Vivimos la hora estelar de lo que no existe, de las apariencias, la única época en que cualquier mentira se pone un traje de marca y consigue una licenciatura que cuelga en la pared de un lujoso despacho. El sensacionalismo ya lo inventó William Randolph Hearst, y Goebbels le sacó partido sabiendo que era el instrumento más útil ante multitudes que cada vez piensan menos, como las occidentales. Ninguno de los dos tenía las facilidades con que ahora cuenta la mentira. Si no, el Tercer Reich hubiera durado mil años sin invadir un solo país. Ahora todas las mentiras son sensacionalistas, y muchos viven de ellas, porque la mentira que da dinero es lo más rentable a que políticos e ideólogos pueden dedicarse. Así se hacen ahora todas las políticas, de izquierda y de derecha, moderadas y radicales: son apariencias amasadas, como un ánfora, en el torno del que salen en dirección al horno, que es la televisión. Políticas de pantalla, políticas que son legítimas sólo como interpretación teatral de cara al público, y que en el fondo montan la lucha por el poder de siempre.

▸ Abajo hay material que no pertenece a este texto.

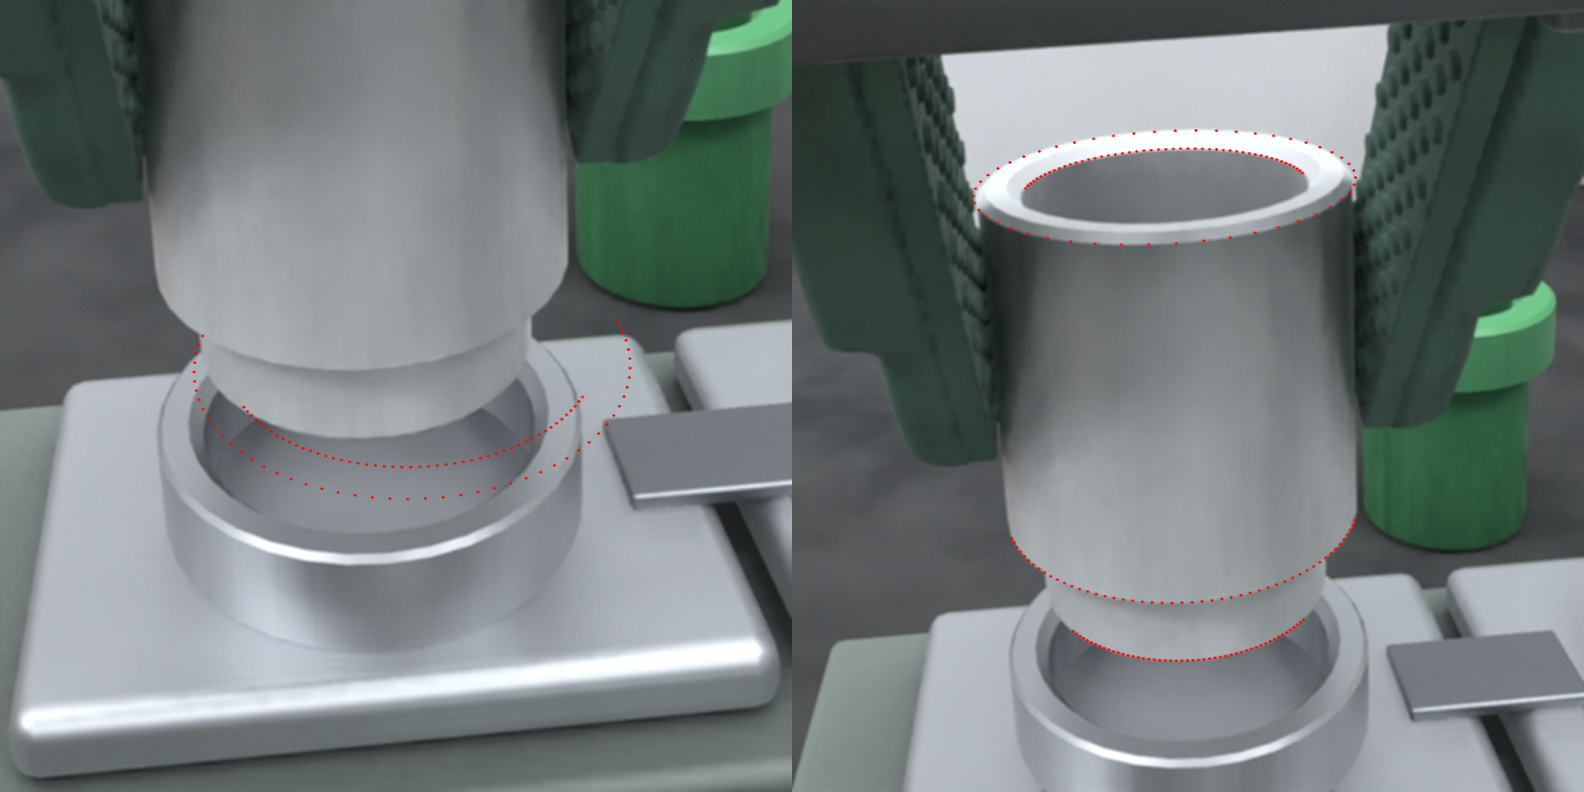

Resulta curioso que ya no se hable de programas. Los programas no interesan. Somos insensibles a ellos. Ninguno se aplica. Ya no nos engañan las cabezas parlantes que los recitan, rebobinando una y otra vez. Todas utilizan lo que la gente quiere oír, a sabiendas de que sólo es una traición. Nos hemos vueltos políticamente agnósticos. Los programas políticos nos resultan ininteligibles, y los económicos distribuyen el dinero sin tener en cuenta a aquellos entre los que se recauda. Ahora resulta que España tiene una macroeconomía impecable, pero cada vez menos gente que llega con su sueldo a fin de mes. Es lo que hace la política: presentar resultados en las mesas equivocadas. Supongo que la macroeconomía consiste en recaudar dinero entre los que no tienen para dárselo a los que tienen. Los datos son siempre favorables, pero sólo a los que miran el horizonte usando como activo la penuria de los demás.
Lo he dicho alguna vez: cuando quiero enterarme de qué ocurre en la política española, releo la Ilíada. Es el libro más claro que se ha escrito sobre el poder. Hay un ensayo clarividente de Caroline Alexander: La guerra que mató a Aquiles (La verdadera historia de la Ilíada), publicado por Acantilado en 2015, y casi inencontrable, donde se estudia la verdadera naturaleza del poder. Cuando el poder era autárquico, como en la antigüedad, y los dirigentes estaban muy por debajo de aquellos que tenían que servirlos, surgían las grandes preguntas sobre la legitimidad de la guerra, sobre las diferencias entre las necesidades de los poderosos y los derechos individuales de los que debían dejar sus vidas y embarcarse en sus disputas. Agamenón contra Aquiles. ¿Pero qué pasa ahora en la democracia? ¿Es el pueblo que elige a los gobernantes el culpable de que tomen decisiones que sólo favorezcan a la plutocracia? La deslegitimación del modo en que el poder democrático emana del voto mayoritario, para después volverse contra él, es algo que deberían contemplar las constituciones existentes. No hablo de gobernantes concretos, ni de políticas concretas. Hablo de que quizá habría que desalojar del poder, por imperativo, a partidos que no cumplen aquello que constituye los programas con los que ganan los comicios. Por poner un ejemplo.